Now, fast forward, actually backwards, to my first class in seminary.  I’d just finished my army stint, was starting my first year of the seminary to try to prepare myself to be a minister, and I was in a Greek class.  And folks, at A&M, we didn’t even have Greek fraternities, much less teach Greek. I am sitting in this class and the guy sitting next to me, a real attractive man, obviously confident young man, knew Greek.  And I asked him later, I said, “Why are you in this class?”  He said, “Well, I wanted to build my base a little stronger.”  Turns out he was from Baylor and had majored in history and in Bible and had already had Greek.  And I decided rather than resent that and say life is not fair, which it isn’t, I would simply get to know him. 

Now, which of these friends do you think influenced me the most?  Well, that’s a no-brainer, isn’t it?  The next time I saw George Bush, it was at a distance.  He was in a phalanx of helicopters flying into Houston while Dorothy and I were circling over Galveston where they had sent us while his phalanx of helicopters came in.  We didn’t wave at each other.  Distance was a little great.  But it caused me to be late getting to Abilene – a front came through and I carried a load of ice that just scared me to death and I thought, “Thanks, George.”  But I respect him – anybody that would jump out of an airplane at age 80 has my respect.  Not my emulation, but my respect. 

But the other guy became a friend.  Russell and I spent a lot of time together.  Now, we are talking about Russell Dilday – your first interim preacher, during the first quarter of this year.
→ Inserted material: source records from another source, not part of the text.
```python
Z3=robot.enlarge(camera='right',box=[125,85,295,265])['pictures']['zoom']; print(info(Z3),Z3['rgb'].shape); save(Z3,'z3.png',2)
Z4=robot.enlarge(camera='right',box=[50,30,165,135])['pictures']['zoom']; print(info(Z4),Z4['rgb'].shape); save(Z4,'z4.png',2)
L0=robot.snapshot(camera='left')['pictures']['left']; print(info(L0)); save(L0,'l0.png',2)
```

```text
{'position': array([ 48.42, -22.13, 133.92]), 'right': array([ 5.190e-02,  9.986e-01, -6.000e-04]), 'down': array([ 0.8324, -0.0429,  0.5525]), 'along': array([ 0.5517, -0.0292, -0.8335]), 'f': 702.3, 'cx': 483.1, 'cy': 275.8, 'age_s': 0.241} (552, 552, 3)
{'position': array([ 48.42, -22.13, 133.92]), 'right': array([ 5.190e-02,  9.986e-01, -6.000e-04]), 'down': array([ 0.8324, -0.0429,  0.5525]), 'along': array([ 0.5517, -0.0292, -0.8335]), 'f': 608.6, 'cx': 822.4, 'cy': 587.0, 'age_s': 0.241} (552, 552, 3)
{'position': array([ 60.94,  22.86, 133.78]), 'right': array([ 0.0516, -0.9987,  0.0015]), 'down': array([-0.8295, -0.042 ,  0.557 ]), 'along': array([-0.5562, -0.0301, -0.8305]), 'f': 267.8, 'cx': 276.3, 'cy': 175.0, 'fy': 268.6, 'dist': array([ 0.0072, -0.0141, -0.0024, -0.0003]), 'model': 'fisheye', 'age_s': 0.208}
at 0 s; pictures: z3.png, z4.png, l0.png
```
Remember that guy?  That friendship has grown and been solid over the years, and I think there are very few things we haven’t shared with each other or wouldn’t share with each other.  As I pointed out to the group this morning, I was the first non-family babysitter for Robert.  I really was.  And I remember the problem… well, Robert’s not a problem, but I kept setting him up and he would fall over.  And so I had to prop him up.  Finally, I gave him a newspaper and he just tore it to pieces, gleefully.  He was so entertained.  I should have known he was going to be a newspaper man at that point. 

Russell and I continue to be close.  We’ve talked to each other several times in the last couple of months.  Even as I read his sermons when he was here in the spring, he’s been reading mine this fall.  We’re such good friends, we don’t comment on it to each other.  I would tell him almost anything.  Almost. 

The friend we are talking about and the kind of prayer we are talking about you can remove the almost.  You would tell him anything. 

I had a man share with me after the early service how really, really meaningful that is.  To be able to tell someone anything.  How important it is to let God do the work he wants to do in your life. 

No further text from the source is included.